Complex Saddles of Truncated String Amplitudes

TL;DR

This paper investigates the complex saddle points contributing to high-energy string scattering amplitudes, using QFT toy models to understand their structure and conjecturing fractal behavior in the amplitudes.

Contribution

It constructs QFT models mimicking string spectra to identify contributing complex saddles and explores their oscillatory effects and potential fractal nature of amplitudes.

Findings

Complex saddles contribute oscillatory terms to amplitudes.

Higher genus corrections involve infinitely many stringy excitations.

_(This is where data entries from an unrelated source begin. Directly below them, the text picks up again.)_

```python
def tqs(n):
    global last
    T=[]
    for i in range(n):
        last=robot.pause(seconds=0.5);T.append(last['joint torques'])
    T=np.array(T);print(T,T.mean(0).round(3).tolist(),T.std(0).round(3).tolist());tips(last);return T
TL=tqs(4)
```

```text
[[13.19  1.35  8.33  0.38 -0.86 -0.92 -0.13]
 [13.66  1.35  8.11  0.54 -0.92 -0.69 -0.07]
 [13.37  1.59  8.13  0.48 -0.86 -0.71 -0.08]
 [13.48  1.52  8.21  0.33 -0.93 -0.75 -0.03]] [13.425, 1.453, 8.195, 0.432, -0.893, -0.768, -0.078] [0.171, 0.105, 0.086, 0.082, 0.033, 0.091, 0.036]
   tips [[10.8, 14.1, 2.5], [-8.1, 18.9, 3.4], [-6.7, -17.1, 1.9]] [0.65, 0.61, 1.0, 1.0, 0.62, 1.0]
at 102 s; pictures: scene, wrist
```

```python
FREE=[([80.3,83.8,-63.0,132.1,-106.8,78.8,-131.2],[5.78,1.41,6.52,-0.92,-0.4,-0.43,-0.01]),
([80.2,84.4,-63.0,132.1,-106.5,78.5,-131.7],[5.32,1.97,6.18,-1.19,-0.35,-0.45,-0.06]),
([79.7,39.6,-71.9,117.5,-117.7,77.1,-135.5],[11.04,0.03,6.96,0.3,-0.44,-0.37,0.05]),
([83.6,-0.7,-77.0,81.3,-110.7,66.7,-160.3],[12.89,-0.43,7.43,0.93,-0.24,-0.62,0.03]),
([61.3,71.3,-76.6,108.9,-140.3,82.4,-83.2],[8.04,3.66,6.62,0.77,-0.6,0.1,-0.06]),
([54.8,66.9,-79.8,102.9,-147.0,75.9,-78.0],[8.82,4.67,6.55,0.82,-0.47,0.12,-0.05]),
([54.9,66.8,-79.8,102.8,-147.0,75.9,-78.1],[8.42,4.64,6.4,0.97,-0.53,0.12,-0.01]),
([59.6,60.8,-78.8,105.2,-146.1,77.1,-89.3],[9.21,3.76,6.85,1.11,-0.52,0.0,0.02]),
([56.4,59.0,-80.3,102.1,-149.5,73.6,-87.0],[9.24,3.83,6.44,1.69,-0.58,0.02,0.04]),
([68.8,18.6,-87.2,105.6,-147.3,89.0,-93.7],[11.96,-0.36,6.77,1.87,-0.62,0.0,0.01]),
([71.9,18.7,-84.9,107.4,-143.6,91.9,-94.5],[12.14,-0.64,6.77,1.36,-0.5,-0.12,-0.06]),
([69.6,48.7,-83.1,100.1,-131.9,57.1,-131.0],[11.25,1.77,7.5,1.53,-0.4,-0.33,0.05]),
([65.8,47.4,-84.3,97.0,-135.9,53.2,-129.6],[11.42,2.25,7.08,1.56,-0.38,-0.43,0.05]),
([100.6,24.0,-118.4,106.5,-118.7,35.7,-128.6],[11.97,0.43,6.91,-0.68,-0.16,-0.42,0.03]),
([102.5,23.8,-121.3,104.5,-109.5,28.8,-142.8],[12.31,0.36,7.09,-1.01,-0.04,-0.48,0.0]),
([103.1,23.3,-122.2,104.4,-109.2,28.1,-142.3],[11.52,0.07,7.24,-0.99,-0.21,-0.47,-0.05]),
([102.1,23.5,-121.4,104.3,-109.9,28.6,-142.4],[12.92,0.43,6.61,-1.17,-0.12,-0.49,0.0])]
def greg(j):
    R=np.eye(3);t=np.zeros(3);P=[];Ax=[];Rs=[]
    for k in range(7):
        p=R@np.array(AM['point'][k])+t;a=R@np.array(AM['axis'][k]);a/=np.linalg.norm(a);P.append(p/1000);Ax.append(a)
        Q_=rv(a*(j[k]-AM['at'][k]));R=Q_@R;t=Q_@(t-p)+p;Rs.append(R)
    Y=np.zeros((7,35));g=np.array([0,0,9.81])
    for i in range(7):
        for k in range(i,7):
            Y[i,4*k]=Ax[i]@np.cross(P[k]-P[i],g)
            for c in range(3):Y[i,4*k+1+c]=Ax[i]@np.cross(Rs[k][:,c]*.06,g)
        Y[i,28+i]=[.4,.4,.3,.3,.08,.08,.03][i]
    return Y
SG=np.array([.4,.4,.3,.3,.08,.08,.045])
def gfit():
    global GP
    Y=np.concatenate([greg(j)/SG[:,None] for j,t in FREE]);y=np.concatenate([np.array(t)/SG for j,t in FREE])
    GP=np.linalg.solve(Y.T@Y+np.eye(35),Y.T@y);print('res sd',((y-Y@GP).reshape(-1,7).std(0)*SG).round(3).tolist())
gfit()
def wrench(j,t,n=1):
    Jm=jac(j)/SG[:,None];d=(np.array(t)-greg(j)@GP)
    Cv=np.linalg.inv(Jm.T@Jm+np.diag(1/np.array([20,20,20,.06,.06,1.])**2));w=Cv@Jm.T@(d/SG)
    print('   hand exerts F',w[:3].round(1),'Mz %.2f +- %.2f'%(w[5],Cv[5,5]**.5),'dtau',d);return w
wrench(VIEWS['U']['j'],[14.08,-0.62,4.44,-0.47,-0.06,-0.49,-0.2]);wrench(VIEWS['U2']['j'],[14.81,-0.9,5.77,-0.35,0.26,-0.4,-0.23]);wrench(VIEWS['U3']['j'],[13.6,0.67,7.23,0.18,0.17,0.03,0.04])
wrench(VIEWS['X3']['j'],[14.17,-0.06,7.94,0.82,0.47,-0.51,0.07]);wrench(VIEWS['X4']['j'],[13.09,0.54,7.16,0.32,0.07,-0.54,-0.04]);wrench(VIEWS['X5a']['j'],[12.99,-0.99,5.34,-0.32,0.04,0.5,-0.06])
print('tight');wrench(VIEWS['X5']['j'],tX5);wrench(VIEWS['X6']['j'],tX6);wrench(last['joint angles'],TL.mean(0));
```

String amplitudes may approach multi-fractal functions at high energies.

Abstract

String scattering amplitudes in the high energy asymptotic region have been studied by saddle point approximation. Recently, it was pointed out that infinitely many complex saddles contribute to string amplitudes even at tree-level after redefining the original formal integration contour so that the new contour analytically continues amplitudes appropriately. It is a challenging problem to identify which saddles contribute to higher genus corrections of string amplitudes. In this paper, we construct QFT toy models which have the same infinite mass tower as string amplitudes but ignoring degeneracies. Their higher loop Feynman diagrams are evaluated by identifying their contributing complex saddles. We find that the saddles associated with infinitely many stringy excitations provide highly oscillatory terms to the amplitudes. We conjecture that string amplitudes, as functions of momenta, approach multi-fractal functions in the high energy asymptotic regions if higher genus contributions are fully included. Their fractal dimensions should be determined purely by the type of string theory and the spacetime dimension where string scatterings occur.